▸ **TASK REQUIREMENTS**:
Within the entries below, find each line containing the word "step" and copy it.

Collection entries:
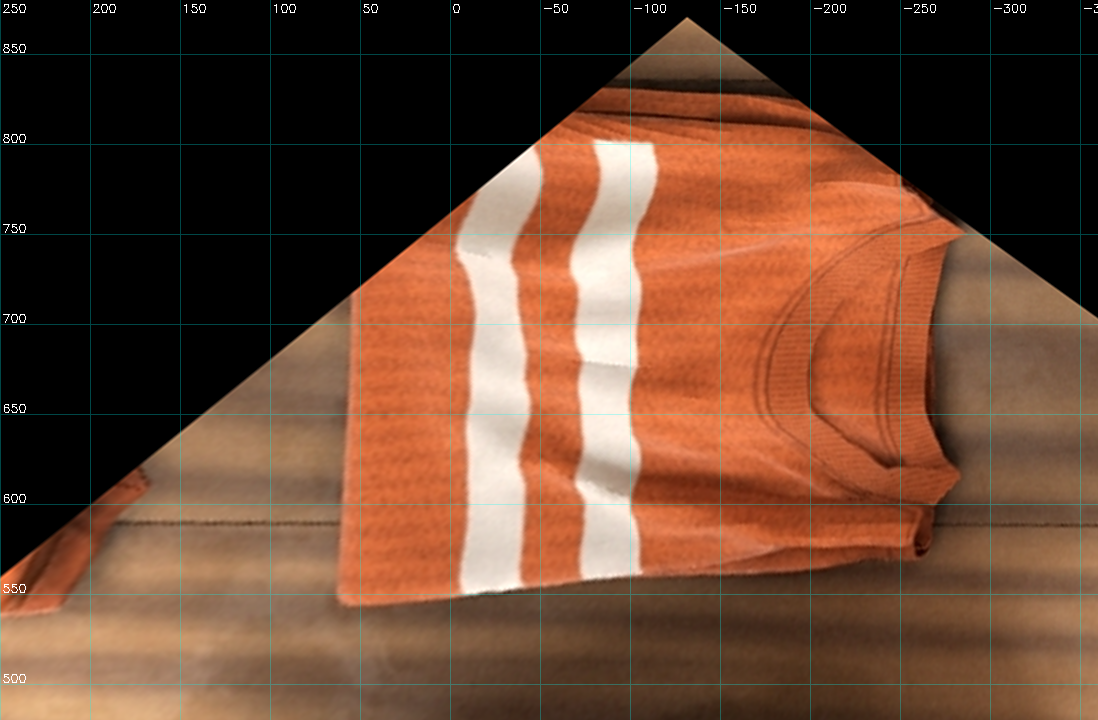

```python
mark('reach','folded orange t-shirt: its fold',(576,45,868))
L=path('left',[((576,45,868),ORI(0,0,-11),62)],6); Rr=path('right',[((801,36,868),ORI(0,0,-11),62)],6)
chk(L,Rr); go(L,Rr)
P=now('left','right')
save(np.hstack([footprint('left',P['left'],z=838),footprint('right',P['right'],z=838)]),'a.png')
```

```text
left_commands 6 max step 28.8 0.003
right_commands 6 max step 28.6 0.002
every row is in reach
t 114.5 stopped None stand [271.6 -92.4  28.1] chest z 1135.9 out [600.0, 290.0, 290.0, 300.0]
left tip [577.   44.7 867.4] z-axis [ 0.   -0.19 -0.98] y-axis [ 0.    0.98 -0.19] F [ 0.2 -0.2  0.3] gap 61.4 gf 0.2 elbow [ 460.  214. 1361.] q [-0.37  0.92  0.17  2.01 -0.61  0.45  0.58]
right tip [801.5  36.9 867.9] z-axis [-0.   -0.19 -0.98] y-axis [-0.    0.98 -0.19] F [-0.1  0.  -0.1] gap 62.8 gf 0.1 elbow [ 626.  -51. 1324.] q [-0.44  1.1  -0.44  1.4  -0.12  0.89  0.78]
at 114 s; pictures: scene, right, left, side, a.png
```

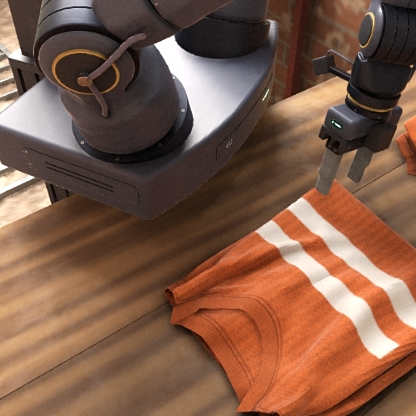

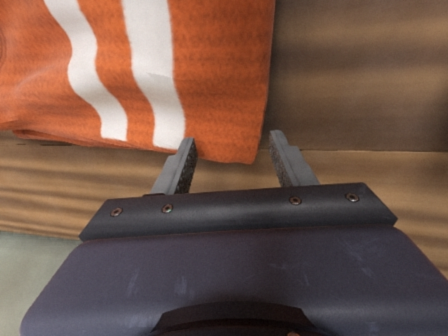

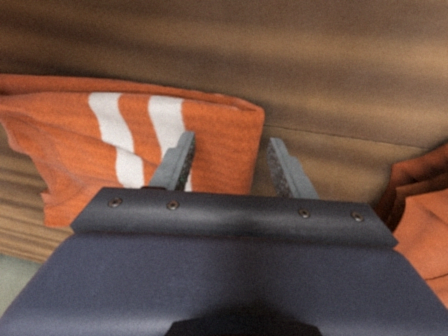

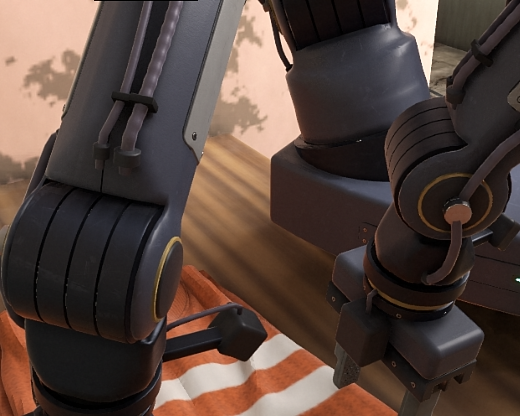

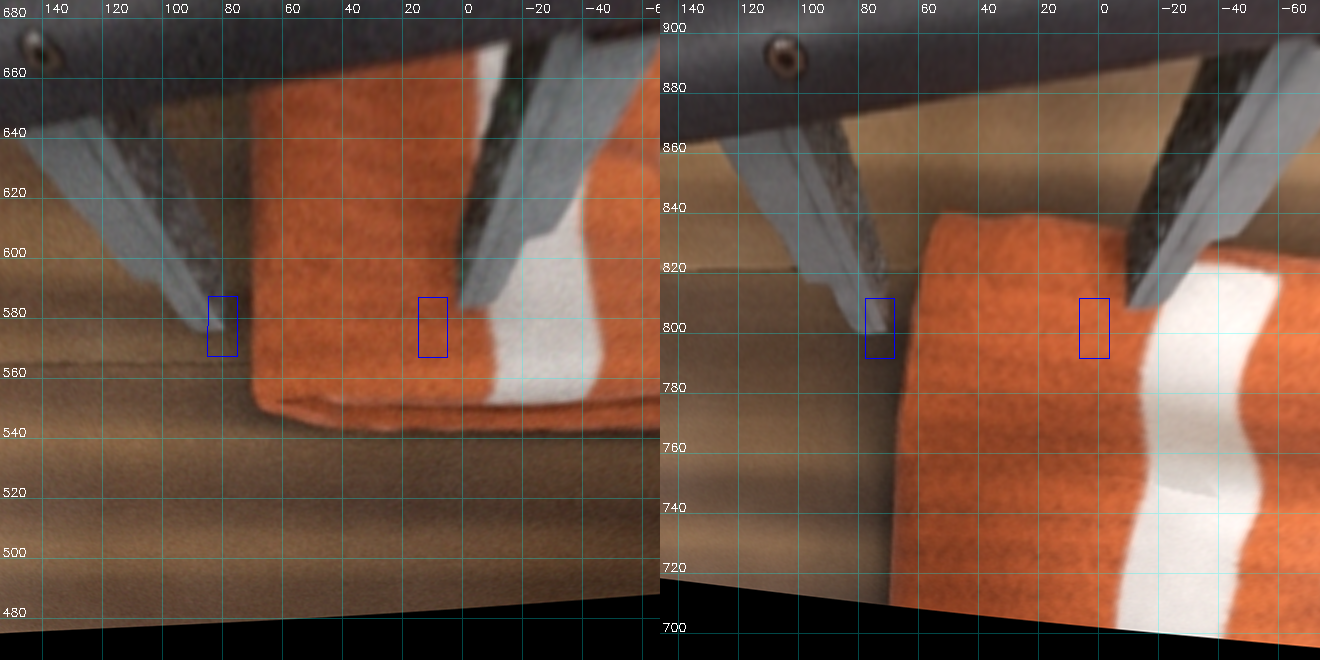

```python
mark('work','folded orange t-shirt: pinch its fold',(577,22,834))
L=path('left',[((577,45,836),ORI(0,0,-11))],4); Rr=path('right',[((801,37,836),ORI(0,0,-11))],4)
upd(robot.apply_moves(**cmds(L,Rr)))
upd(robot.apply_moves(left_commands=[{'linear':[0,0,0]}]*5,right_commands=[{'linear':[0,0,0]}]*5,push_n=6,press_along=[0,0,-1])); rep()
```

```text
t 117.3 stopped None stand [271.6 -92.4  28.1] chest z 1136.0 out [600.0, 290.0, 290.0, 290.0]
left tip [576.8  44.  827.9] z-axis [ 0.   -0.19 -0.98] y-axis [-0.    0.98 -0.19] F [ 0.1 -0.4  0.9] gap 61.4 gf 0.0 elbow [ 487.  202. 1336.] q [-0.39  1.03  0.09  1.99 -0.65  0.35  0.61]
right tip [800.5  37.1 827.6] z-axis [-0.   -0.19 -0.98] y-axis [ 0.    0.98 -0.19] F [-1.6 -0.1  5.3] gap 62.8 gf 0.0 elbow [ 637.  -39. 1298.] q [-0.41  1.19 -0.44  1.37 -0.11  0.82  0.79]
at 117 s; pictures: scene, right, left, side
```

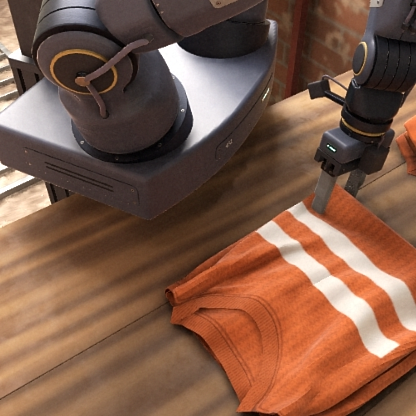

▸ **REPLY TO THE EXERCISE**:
left_commands 6 max step 28.8 0.003
right_commands 6 max step 28.6 0.002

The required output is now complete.